Intel Aero Compute Board is like your laptop or server: it has an UEFI BIOS and an operating system.

But the Compute Board also has a FPGA, in charge of routing the IOs between the processor (SoC, System-on-Chip to be precise) and the motors plus flight controller. In certain cases, the FPGA will need to be flashed too.

If you have the Intel Aero Ready to Fly Drone, you also have the Intel Aero Flight Controller in it. You will have to flash it when you first use the drone and in certain cases (if you do flight controller development or want to change some FC settings). Flashing the FC means you'll have to go though the QGroundControl sensor calibrating procedure. Intel is shipping the drone with PX4 already flashed, but you can choose between PX4 and Ardupilot as both are included in the default filesystem iso image. ArduPilot.org also has some documentation.

To summarize:

1. .iso files for the Linux operating system
2. .rpm for the BIOS, part of the iso file (also available as a separate downloadable file).
3. .jam for the FPGA, part of the iso file
4. .px4 for the Flight Controller, part of the iso file (both PX4 and Ardupilot have a PX4 extension)

Where to get the files:

• downloadcenter.intel.com page to download the .iso linux image.
• .rpm .jam and .px4 are part of the .iso

Checking the .iso file:

• After downloading files, always check the md5 hash of the file matches the md5 published on Intel's download website. Do not flash if the hashes do not match.
• To get the checksum on a linux workstation type:

md5sum intel-aero-image-intel-aero-1.6.iso

• On windows, open Win32 Disk Imager and check the "md5 hash" option:

Flashing Intel Aero Linux Distribution

Create an USB drive to flash the Operating System

Easy method: For Linux, Windows and MacOS you can use Etcher.

• Insert the removable/USB disk to the windows machine (it will be formated)
• Launch Etcher
• Select the .iso file, the USB drive and click on the "Flash" button
• Wait for the image to be written and verified

Alternate method: There are other tools available for specific operating systems, if it's preferred. Windows users can use Win32 Disk Imager and Linux/MacOS users can use the following command in the terminal:

sudo dd if=/path/to/your/image/intel-aero-image-intel-aero-1.6.iso of=/dev/sdX bs=1M

Where X is the letter of your USB key (be careful to format the USB key and not your main disk !). It may take a few minutes.

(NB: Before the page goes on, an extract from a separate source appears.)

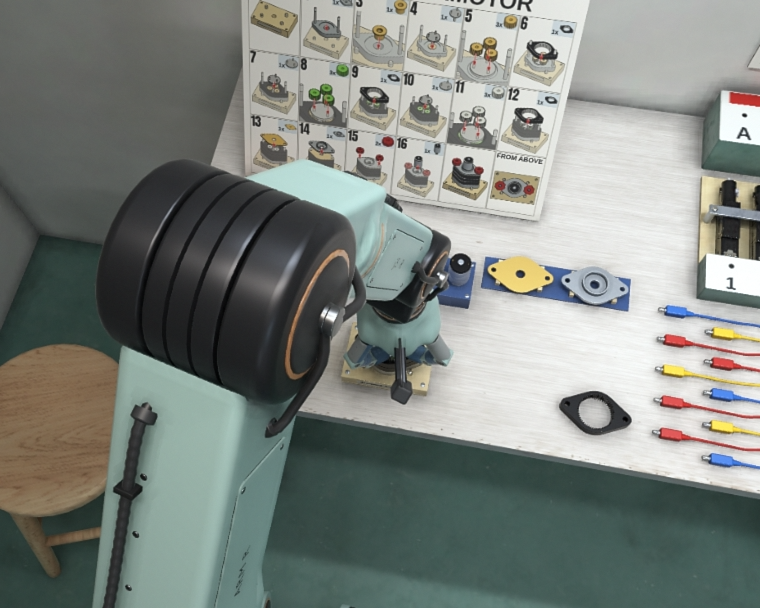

Flash Intel Aero Linux distribution - recommended method

For the recommended method (HDMI screen connected):

• shut down Intel Aero (unplug-wait 5s-replug)
• press ESC to enter the BIOS
• select boot from USB key
• when booting from USB key, select "install"

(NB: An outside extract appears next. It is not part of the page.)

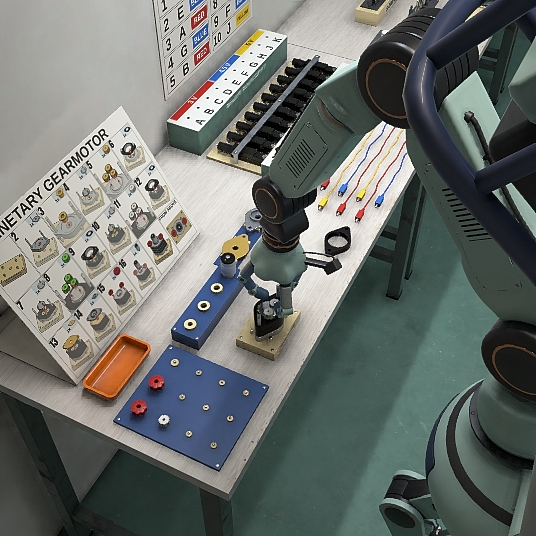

Flash Intel Aero Linux distribution - alternate method

For the alternate method (no screen attached):

• Connect the USB drive to Intel Aero using the OTG cable.
• If you already have a system with firmware v1.2 or more recent, type the command:

aero-reboot-update.py

If this command does not work, it means you have an older version. Type:

mkdir -p /tmp/{iso,newroot}
mount -o ro /dev/sda1 /tmp/iso
mount -o loop,ro /tmp/iso/rootfs.img /tmp/newroot
/tmp/newroot/usr/sbin/aero-reboot-update.py

The commands above will verify you have a valid USB drive connected, do some sanity checks and reboot into the update image.

Here's how to follow the flash progress during the alternate method flash:

• If you have the Aero Compute Board, the RGB LED on the board will blink and change color.
• If you have the Aero RTF Drone, the blue LEDs next to the power button to convey feedback about the update progress. The RGB LED may be difficult to see on the RTF since it's inside the case. You can look to the hole through each the FAN cable is passing in order to check the color of the RGB LED.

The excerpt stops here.